Como en Baudelaire, Huxley o De Quincey, ese estilo frío y distante se corresponde con el deseo de descripción y de clasificación. En la introducción a El almuerzo desnudo, Burroughs enumera los tipos de drogas que ha consumido de la misma manera que Debord enumeraba los alcoholes: “He consumido droga bajo muchas formas: morfina, heroína, Dilaudid, Eucodal, Pantopon, Diosane, opio, Demerol, Dolofina, Palfium. La he fumado, comido, aspirado, inyectado en vena-piel-músculo, introducido en supositorios rectales”. En Yonqui explica el proceso: “La morfina pega primero en la parte de atrás de las piernas, luego en la nuca, y después una gran oleada de relajación que te despega los músculos de los huesos y parece que flotes sin sentir el contorno de tu cuerpo, como si estuvieras tendido sobre agua salada caliente”. Y habla del mono, de que nadie deja las drogas voluntariamente, porque el mono dura entre cinco y ocho días y eso es demasiado. Que él tuvo que dejarlas por ejemplo en la cárcel y vuelve a describir: “Tenía el cuerpo en carne viva, contraído, tumefacto, mi carne helada por la droga se descongelaba haciéndome sentir dolores agónicos”. Imagino la piel fina y seca del escritor pegada a los huesos y músculos fibrosos, puro pellejo, flaco, con los pómulos extremadamente marcados en una mueca cadavérica, la boca recta se asemeja a un corte en la cara de la que sale su voz grave que parece surgir de las profundidades.

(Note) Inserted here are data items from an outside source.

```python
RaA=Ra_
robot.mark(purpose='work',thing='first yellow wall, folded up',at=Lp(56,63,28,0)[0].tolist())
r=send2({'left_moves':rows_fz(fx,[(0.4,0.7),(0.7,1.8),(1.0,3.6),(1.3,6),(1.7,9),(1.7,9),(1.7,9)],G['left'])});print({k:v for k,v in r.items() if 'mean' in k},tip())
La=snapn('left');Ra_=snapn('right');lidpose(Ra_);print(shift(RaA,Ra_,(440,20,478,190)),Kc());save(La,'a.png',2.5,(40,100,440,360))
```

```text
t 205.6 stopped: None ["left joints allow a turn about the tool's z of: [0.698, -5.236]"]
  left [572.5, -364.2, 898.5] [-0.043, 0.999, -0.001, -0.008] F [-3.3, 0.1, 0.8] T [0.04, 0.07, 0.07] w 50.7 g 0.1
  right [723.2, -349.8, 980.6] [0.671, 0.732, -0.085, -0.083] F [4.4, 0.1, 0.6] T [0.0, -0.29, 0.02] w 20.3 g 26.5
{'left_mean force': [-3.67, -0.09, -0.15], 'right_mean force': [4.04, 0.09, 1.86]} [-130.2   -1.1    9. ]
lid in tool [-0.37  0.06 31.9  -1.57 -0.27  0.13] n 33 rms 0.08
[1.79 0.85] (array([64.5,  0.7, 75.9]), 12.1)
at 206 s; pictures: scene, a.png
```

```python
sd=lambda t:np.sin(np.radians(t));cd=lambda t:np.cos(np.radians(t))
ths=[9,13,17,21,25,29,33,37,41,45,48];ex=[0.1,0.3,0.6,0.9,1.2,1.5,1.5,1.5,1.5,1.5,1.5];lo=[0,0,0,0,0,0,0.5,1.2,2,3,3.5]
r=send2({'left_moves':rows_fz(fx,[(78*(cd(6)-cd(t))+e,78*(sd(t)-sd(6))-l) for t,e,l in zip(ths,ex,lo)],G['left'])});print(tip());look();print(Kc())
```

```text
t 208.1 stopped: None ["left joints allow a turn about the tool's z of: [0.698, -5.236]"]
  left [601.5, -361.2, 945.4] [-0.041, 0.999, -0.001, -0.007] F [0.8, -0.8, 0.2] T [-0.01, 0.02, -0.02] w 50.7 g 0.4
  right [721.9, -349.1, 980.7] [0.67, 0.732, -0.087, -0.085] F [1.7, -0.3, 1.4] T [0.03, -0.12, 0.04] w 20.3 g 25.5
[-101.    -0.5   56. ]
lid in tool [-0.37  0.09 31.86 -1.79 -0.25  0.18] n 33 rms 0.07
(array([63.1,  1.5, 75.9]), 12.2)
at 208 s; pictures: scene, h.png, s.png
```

Huxley también escribe sobre el reverso de la fuga iluminada, la que provoca cierto pavor, miedo, en la que la fragmentación, el mundo y la realidad astilladas conducen a un camino que lleva hacia la esquizofrenia, hacia la caída en la enfermedad. Y aclara que mientras en la visión positiva el cuerpo se desdobla, habla de ‘desindividualización’, en la visión negativa el cuerpo se hace más denso, intenso, cerrado, hacia adentro, deja de ser externo, construido desde fuera, para ser interno, deja de ser liviano para ser pesado. Pesa, cae y provoca el descenso al infierno.

Si había dos cielos, el del espacio y el del paraíso, también hay, por lo menos, dos infiernos: el de la caída hacia la enfermedad y el del descenso a la insoportabilidad de lo cotidiano. Subir al cielo y bajar al infierno, uno era evadirse y el otro es caer.

Hemos volado y hemos caído, reconstruyendo mínimamente un relato de sujetos ajenos que se evaden. A través de un rastreo por la experiencia de algunos sujetos adictos, mirando a referentes del pensamiento contemporáneo desde su experiencia enajenada, hemos revelado una posible genealogía del sujeto creativo contemporáneo. Un sujeto externalizado que es centrífugo, que escapa de sí mismo, desde un lugar en el que aplica una mirada estroboscópica, que sin embargo quiere ser preciso, enumerando y explicando cada parte, cada experiencia, cada ingesta para construirse desde el exterior, para ser otro, hecho de los otros y que, por eso, escribe de otros para escribir de uno mismo.